Dieu est le créateur de la vie et toute vie est l’œuvre de Dieu. Dès lors, ni la vie ni la mort ne nous appartiennent. Dans cette perspective, il semble clair qu’il ne faudrait pas s’acharner à prolonger artificiellement la vie pour éviter la mort biologique, ni l’abréger afin d’éviter tout contact avec l’angoisse suscitée par la mort. Les questions qui se posent en ces moments difficiles ne sont souvent pas d’ordre purement médical ou biologique, mais touchent à l’ensemble de la condition de vie d’un être humain. La personne humaine souffrante reste une personne humaine « à l’image et à la ressemblance » de Dieu tri-unique, un mystère que la science ne pourra jamais circonscrire dans sa totalité. C’est cette participation à la vie divine instaurée par l’incarnation du Christ et l’Église – son Corps, qui empêche de pétrifier l’homme, de le chosifier en produit moral ou physique et de l’humilier.

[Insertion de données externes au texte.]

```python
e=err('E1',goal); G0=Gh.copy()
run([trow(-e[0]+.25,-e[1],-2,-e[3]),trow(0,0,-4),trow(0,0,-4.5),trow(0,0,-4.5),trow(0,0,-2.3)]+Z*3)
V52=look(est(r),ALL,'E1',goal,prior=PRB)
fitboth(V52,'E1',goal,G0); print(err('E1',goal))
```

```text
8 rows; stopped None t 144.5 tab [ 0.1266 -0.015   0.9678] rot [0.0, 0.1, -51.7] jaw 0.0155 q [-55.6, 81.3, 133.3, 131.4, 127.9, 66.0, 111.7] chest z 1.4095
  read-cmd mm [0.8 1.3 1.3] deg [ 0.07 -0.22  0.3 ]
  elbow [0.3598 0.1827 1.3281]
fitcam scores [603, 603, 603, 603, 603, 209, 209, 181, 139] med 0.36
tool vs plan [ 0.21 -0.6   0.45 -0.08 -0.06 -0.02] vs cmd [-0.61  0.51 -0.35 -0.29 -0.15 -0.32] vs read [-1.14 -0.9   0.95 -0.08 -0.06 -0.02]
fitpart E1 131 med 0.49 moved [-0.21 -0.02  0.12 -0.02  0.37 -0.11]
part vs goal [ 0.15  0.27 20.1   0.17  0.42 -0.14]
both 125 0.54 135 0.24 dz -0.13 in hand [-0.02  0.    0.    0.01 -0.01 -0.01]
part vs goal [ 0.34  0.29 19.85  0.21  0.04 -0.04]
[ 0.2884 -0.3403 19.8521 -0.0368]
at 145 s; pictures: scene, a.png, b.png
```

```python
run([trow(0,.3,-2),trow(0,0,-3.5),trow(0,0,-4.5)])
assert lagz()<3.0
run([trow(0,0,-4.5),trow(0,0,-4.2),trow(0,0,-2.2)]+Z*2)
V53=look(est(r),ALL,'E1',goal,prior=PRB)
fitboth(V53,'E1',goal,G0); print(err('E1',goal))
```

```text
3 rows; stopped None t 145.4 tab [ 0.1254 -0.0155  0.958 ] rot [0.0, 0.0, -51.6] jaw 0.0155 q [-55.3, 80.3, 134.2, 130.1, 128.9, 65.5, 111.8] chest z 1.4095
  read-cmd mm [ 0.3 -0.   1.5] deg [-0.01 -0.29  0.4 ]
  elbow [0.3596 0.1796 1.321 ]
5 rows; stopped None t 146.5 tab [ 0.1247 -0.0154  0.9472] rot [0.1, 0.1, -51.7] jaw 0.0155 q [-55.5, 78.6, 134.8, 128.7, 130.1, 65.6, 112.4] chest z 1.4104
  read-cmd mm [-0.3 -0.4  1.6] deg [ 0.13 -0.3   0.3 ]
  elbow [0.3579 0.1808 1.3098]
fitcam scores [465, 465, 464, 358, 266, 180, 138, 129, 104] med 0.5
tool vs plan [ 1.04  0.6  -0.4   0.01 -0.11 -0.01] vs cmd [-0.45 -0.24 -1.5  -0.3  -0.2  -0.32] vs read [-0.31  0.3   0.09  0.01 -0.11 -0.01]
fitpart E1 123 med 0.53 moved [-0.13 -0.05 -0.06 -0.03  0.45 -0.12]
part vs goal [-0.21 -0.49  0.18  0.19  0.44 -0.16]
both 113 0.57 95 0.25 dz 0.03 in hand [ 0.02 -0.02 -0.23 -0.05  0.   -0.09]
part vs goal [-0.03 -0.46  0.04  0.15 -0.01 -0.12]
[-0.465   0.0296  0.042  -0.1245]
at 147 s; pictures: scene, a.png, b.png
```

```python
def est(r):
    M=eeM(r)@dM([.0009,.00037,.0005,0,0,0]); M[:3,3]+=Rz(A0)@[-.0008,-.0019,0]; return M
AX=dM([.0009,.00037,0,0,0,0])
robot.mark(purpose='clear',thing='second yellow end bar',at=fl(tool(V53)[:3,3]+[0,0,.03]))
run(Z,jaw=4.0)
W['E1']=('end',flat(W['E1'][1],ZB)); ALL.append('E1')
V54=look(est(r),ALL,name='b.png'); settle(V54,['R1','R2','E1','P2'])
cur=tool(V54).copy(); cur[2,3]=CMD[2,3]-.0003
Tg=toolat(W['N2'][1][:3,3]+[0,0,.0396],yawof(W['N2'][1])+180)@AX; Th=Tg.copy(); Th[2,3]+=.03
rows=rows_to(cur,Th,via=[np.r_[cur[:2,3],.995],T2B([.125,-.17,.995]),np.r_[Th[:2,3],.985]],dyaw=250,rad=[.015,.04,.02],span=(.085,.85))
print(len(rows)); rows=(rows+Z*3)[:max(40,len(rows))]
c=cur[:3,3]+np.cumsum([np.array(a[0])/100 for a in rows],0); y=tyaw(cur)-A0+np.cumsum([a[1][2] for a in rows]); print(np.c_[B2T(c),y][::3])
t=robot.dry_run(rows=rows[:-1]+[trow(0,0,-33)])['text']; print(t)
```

Les communautés ecclésiales devraient donc porter une attention particulière aux personnes souffrantes et malades. Elles devraient également rechercher parmi les voies existantes ou en créer de nouvelles pour repenser et renforcer ses pratiques du soin. Elles peuvent non seulement prier pour les personnes malades, mais mettre en place des aumôneries, là où elles n’existent pas, ou renforcer celles qui existent, où les personnes formées pourraient accompagner de près les personnes souffrantes ainsi que leurs proches. Dans cette perspective, les aumôniers chrétiens pourraient renforcer les rangs de ceux qui œuvrent dans les soins palliatifs. Ils pourraient ainsi être à l’écoute des questions et des peurs qui accablent les personnes en fin de vie et leur épargner le sentiment de solitude et d’abandon. Ils pourraient aider à la préparation à une mort où les valeurs premières, c’est-à-dire spirituelles, seraient respectées, à savoir, que le malade puisse maintenir autant que possible une relation consciente et personnelle avec Dieu et avec le monde qui l’entoure, qu’il puisse se confesser et communier une dernière fois, et qu’il se sache accompagné par la présence, l’amour et la prière de ceux qui le remettent doucement et paisiblement entre les mains de Dieu. D’autres pratiques pourraient être également envisagées au cours de l’accompagnement des malades et de leurs proches qui pourraient les fortifier dans l’espoir que la mort n’a et n’aura pas le dernier mot.

Julija Naett-Vidovic

Julia Naett-Vidovic est serbe, enseignante de bioéthique à l’Institut de Théologie Saint-Serge à Paris et spécialiste de St Maxime le Confesseur. Elle donne des interventions régulières sur les questions de bioéthique, selon une perspective orthodoxe, et a publié plusieurs écrits.